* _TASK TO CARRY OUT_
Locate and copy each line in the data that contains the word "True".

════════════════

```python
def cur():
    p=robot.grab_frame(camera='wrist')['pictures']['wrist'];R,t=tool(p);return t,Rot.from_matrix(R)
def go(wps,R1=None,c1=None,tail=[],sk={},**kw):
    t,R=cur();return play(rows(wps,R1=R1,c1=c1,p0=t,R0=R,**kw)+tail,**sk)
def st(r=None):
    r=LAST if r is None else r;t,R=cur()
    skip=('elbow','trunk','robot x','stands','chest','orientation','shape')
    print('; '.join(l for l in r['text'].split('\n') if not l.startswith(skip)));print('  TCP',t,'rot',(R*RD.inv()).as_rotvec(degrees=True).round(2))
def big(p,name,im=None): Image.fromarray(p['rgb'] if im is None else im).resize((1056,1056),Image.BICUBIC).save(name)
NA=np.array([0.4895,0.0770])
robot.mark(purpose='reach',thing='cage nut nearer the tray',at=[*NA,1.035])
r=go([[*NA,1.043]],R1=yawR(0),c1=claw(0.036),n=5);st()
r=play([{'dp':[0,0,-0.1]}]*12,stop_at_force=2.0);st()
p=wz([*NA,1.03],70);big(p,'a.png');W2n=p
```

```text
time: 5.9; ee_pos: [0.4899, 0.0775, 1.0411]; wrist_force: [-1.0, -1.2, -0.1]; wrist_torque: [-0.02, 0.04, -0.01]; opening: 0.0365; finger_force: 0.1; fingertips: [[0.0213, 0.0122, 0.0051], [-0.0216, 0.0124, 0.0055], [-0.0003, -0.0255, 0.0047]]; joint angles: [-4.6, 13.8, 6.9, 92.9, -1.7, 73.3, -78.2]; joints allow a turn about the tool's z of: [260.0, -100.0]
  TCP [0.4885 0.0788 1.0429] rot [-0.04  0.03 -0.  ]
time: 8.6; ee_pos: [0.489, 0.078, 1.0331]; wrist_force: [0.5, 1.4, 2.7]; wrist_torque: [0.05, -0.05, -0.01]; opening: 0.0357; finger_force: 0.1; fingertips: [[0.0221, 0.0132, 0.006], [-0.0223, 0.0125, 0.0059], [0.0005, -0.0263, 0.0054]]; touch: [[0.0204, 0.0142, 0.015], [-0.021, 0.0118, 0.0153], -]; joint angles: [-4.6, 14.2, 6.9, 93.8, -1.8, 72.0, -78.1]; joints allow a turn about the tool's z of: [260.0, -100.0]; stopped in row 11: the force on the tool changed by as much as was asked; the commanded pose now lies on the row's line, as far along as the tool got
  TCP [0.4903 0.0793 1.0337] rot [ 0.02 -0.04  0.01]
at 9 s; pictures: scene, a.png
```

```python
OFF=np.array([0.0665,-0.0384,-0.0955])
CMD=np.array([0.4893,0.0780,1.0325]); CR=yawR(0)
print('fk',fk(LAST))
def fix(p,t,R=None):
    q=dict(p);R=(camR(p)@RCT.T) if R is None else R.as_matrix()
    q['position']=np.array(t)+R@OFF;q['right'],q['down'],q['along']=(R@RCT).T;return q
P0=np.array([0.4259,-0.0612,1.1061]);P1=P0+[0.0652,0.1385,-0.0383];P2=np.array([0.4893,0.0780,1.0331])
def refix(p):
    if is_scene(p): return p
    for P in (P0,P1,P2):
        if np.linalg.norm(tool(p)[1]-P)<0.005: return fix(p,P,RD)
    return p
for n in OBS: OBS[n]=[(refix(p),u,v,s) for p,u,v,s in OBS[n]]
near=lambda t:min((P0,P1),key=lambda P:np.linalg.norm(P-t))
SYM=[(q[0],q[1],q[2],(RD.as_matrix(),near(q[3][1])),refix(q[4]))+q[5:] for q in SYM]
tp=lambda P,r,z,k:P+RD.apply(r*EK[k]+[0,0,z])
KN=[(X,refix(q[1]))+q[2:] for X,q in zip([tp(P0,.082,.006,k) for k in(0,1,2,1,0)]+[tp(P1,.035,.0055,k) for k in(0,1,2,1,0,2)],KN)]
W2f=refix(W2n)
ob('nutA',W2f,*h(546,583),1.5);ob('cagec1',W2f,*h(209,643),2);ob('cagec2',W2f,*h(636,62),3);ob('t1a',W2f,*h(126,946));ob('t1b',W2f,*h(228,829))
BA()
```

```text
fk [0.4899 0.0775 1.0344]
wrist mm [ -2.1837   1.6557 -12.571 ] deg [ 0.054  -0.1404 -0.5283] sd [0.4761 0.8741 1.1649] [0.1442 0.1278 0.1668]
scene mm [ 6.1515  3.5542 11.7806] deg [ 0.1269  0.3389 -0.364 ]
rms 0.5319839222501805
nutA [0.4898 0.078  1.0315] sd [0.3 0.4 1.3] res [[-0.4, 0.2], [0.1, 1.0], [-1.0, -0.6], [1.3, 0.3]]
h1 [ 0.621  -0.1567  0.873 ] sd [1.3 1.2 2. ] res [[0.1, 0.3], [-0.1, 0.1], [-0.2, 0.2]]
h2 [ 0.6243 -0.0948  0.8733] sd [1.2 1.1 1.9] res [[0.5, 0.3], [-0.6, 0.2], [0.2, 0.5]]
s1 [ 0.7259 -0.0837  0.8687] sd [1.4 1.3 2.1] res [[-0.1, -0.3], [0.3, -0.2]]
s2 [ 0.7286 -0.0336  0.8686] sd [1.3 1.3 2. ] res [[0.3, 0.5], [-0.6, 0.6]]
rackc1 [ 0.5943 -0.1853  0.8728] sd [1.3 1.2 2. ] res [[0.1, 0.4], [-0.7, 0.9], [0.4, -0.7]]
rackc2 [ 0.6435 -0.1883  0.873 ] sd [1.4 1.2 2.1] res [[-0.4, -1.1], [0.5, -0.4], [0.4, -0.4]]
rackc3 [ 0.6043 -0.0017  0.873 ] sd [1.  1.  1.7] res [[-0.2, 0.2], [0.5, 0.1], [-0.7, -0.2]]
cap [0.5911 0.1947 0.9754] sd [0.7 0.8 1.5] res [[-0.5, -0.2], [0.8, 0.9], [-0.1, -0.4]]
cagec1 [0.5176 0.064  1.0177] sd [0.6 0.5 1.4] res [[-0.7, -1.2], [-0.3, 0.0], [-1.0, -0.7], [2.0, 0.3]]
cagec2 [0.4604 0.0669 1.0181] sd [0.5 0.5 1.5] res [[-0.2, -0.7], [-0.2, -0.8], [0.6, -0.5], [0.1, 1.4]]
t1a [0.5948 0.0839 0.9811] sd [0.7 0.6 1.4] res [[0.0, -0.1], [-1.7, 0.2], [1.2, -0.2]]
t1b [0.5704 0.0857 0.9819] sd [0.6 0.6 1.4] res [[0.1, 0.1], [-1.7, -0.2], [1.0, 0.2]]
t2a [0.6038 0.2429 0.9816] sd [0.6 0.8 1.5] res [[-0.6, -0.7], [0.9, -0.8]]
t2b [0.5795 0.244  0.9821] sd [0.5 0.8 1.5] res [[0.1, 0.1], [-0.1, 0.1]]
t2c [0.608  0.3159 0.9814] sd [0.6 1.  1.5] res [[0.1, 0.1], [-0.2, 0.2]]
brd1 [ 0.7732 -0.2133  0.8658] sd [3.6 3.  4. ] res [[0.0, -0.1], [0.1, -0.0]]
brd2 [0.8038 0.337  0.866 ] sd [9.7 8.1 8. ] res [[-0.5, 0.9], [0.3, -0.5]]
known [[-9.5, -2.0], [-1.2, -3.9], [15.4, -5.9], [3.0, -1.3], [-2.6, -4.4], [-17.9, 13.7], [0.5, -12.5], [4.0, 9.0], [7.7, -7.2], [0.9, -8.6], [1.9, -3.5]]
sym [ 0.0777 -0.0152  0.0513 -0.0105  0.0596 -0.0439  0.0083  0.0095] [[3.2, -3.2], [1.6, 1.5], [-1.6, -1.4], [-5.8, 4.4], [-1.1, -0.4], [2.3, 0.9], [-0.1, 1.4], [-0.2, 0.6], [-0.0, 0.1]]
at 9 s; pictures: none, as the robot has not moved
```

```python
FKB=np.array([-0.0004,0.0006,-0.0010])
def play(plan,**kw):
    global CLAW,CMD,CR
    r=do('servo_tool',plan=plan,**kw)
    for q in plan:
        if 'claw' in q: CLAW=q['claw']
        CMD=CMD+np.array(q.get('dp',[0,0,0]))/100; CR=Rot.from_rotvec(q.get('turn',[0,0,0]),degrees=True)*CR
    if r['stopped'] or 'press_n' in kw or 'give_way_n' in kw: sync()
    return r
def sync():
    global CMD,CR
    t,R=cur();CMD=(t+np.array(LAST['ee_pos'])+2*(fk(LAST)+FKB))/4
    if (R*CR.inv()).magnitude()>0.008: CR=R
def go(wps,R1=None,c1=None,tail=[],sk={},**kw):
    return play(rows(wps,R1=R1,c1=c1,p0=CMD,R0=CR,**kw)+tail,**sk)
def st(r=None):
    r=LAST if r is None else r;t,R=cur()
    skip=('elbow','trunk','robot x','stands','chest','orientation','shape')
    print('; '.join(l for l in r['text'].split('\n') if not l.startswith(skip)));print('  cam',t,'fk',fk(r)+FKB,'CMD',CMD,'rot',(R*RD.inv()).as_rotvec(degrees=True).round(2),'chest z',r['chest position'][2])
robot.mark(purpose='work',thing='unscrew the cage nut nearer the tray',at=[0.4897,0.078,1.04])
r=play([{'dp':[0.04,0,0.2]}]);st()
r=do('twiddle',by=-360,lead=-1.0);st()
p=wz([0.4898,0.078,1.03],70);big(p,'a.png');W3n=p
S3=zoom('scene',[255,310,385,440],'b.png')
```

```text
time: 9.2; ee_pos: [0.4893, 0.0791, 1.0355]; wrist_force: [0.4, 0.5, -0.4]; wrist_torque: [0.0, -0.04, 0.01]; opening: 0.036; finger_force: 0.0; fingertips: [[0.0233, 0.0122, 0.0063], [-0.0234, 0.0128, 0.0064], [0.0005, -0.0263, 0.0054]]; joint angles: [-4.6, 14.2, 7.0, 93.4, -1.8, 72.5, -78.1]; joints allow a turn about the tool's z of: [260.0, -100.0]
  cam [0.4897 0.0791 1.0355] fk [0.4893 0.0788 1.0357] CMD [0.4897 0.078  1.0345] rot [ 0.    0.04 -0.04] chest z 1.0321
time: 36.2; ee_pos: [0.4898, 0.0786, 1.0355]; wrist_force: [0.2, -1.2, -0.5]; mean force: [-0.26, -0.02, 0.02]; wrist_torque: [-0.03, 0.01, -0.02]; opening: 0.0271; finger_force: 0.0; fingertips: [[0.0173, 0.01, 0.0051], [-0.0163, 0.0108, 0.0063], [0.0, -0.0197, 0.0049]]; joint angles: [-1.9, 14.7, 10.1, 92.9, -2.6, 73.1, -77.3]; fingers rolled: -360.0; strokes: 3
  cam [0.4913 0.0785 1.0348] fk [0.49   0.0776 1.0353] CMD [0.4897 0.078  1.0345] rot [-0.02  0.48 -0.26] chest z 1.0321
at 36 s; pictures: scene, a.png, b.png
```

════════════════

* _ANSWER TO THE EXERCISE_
    print('; '.join(l for l in r['text'].split('\n') if not l.startswith(skip)));print('  TCP',t,'rot',(R*RD.inv()).as_rotvec(degrees=True).round(2))
        CMD=CMD+np.array(q.get('dp',[0,0,0]))/100; CR=Rot.from_rotvec(q.get('turn',[0,0,0]),degrees=True)*CR
    print('; '.join(l for l in r['text'].split('\n') if not l.startswith(skip)));print('  cam',t,'fk',fk(r)+FKB,'CMD',CMD,'rot',(R*RD.inv()).as_rotvec(degrees=True).round(2),'chest z',r['chest position'][2])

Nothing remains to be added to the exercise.